Wickremesinghe’s government is preparing a national policy roadmap for the next 25 years that aims to cut public debt and turn the country into a competitive export economy. Wickremesinghe has stressed that Sri Lanka needs long-term solutions and a strong foundation to stop a recurrence of economic crises.
Two weeks ago, he said the hardships had eased somewhat with reduced power cuts, fertilizers being brought in for cultivation and cooking gas distribution improving.
But many people complain that price hikes of most essential items are unbearable.

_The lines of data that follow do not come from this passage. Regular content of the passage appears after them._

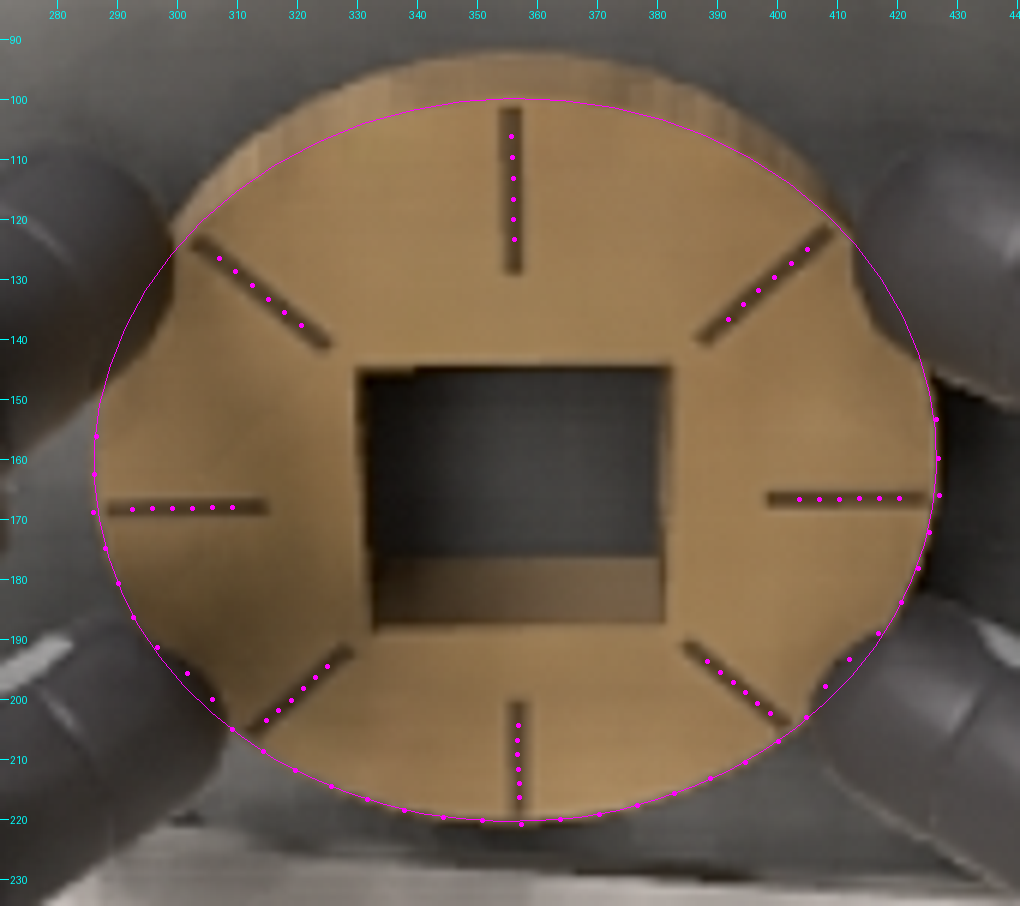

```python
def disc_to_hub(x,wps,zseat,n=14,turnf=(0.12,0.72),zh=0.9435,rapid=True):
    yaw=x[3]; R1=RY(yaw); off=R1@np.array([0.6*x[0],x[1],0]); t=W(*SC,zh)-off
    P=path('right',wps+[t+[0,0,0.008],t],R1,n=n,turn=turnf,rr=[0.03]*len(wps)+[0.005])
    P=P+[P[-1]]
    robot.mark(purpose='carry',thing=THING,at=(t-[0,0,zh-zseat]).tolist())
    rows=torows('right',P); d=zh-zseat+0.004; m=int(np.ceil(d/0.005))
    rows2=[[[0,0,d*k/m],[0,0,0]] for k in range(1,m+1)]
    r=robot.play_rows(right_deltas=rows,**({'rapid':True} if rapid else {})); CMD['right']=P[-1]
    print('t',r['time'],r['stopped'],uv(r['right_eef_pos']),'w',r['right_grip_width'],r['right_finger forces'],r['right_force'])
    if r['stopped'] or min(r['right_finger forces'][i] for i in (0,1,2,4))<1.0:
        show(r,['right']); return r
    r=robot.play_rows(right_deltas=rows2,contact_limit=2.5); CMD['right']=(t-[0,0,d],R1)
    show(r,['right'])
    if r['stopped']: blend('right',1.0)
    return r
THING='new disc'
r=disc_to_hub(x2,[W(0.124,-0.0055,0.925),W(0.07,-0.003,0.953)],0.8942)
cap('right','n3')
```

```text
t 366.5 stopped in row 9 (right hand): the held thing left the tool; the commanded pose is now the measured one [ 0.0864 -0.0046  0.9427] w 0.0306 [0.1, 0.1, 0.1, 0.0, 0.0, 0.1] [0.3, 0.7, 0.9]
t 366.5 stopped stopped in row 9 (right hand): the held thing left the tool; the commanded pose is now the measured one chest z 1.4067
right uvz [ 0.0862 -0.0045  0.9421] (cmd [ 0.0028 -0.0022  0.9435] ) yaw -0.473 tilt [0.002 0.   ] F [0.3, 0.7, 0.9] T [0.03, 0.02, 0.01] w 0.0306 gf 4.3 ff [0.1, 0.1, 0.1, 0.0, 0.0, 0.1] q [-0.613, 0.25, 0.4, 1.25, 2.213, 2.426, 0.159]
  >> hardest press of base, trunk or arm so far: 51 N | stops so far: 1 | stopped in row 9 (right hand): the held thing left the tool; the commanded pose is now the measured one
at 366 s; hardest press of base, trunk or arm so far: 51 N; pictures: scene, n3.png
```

Prices of most essentials have tripled in recent months and most people are struggling to pay for basic needs. About 70 per cent of Sri Lankan households surveyed by UNICEF in May reported cutting back on food consumption. Many families rely on government rice handouts and charitable donations.
Separately Thursday, police fired tear gas and used water canons to disperse university students who were walking in a protest march in the capital Colombo, demanding that Wickremesinghe resign. Local television channels showed police arresting some of the protesters.
Protestors accused Wickremesinghe of being a surrogate of Rajapaksa and trying to suppress the rights of the people to protest.
They paraded along the main roads in the Colombo, shouting slogans and displaying banners that read “Go Ranil Go, get lost with ALL Rajapaksas,” “Stop Suppression and “Release all the arrested protestors.”
Since his election, Wickremesinghe has authorized the military and police to violently dismantle protest camps in Colombo and arrest those they identified to have trespassed in the president’s official residence and other state buildings.
Rights groups have accused Sri Lanka’s government of using emergency laws to harass and arbitrarily detain protesters who are seeking political reform and accountability.
However, Wickremesinghe has said that although the protests started peacefully, groups with political interests took over later and became violent, citing the burning of dozens of ruling party politicians’ homes in May.